Dalam visi-misi Asta Cita, komitmen pertama Presiden Prabowo jelas: menegakkan ideologi Pancasila dan UUD 1945. Ini berarti setiap kebijakan pemerintahan harus berpijak pada konstitusi dan semangat kebangsaan, bukan pada logika pasar semata. Profesionalisme penting, tentu saja. Namun ketika “profesionalisme” dijadikan dalih untuk membuka pintu bagi warga asing memimpin aset strategis negara, ada sesuatu yang terasa janggal. Bukankah sejarah membuktikan bahwa pelanggaran integritas, perdagangan terselubung (insider trading), dan kejahatan korporasi besar justru banyak dilakukan oleh pihak asing?

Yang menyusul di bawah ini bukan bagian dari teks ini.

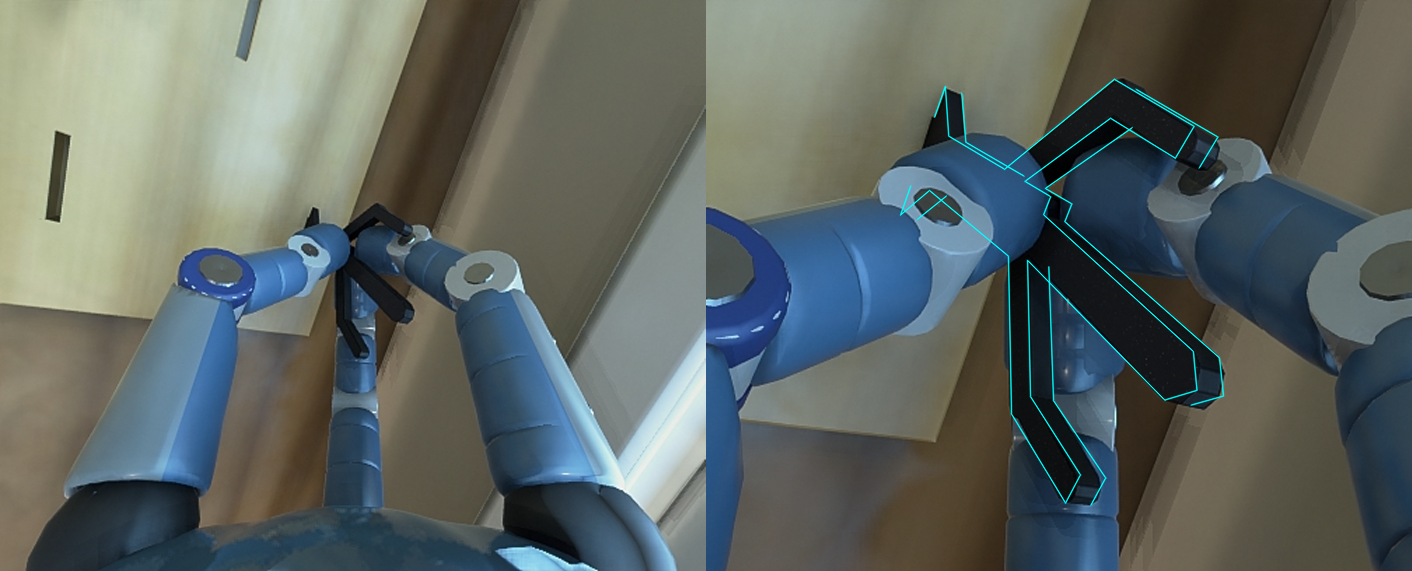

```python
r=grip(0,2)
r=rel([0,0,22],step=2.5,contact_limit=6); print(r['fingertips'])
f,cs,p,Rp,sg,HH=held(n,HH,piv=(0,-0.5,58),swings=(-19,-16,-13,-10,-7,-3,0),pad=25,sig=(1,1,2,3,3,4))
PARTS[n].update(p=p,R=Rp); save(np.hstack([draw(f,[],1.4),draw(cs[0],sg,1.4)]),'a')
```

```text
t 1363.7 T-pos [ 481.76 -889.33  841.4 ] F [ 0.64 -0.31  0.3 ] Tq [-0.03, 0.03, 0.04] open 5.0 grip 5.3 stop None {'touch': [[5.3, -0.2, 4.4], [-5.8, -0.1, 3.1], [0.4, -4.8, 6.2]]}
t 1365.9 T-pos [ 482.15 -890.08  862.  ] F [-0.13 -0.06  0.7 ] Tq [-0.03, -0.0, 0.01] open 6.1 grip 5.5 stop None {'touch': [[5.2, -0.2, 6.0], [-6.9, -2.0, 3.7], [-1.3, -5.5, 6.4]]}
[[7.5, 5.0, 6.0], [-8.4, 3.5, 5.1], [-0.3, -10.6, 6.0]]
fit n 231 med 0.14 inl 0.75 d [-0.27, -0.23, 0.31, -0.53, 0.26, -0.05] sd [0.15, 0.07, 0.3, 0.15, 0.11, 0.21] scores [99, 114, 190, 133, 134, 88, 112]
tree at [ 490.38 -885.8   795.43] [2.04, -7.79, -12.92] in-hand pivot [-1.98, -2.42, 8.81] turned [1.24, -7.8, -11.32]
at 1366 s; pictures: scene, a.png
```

Lebih jauh, ada perbedaan mendasar antara sistem ekonomi kapitalisme yang tumbuh di Amerika Serikat dan Eropa dengan sistem ekonomi konstitusi Indonesia yang berpijak pada Pasal 33 UUD 1945. Di negeri kapitalis, kepemilikan modal adalah segalanya. Perusahaan besar berdiri untuk mengejar keuntungan sebesar-besarnya bagi segelintir pemilik. Sementara di Indonesia, perekonomian seharusnya disusun sebagai usaha bersama berdasar asas kekeluargaan, bukan sebagai arena perebutan laba tanpa batas.
Mari sejenak menengok sejarah. BUMN bukan sekadar korporasi. Ia lahir dari semangat perlawanan terhadap sistem ekonomi kolonial yang menindas. Nasionalisasi perusahaan-perusahaan Belanda pada era 1950-an, yang diatur melalui UU Nomor 86 Tahun 1958, adalah bagian dari upaya bangsa ini merebut kedaulatan ekonominya. BUMN adalah simbol kemandirian, bukan perpanjangan tangan modal asing.

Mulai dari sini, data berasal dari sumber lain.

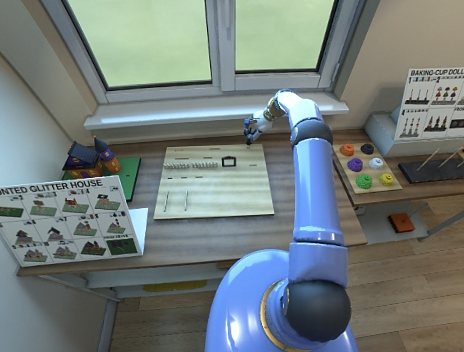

Kini, dengan lahirnya Undang-Undang Nomor 1 Tahun 2025 yang merevisi UU BUMN Nomor 19 Tahun 2003, peta pengelolaan perusahaan negara berubah drastis. Pemerintah membentuk Badan Pengelola Investasi Daya Anagata Nusantara (disingkat BPI Danantara) melalui Peraturan Pemerintah Nomor 10 Tahun 2025. Lembaga baru ini menjadi pengelola aset dan investasi BUMN strategis, bahkan menerima pelimpahan sebagian kewenangan langsung dari Presiden.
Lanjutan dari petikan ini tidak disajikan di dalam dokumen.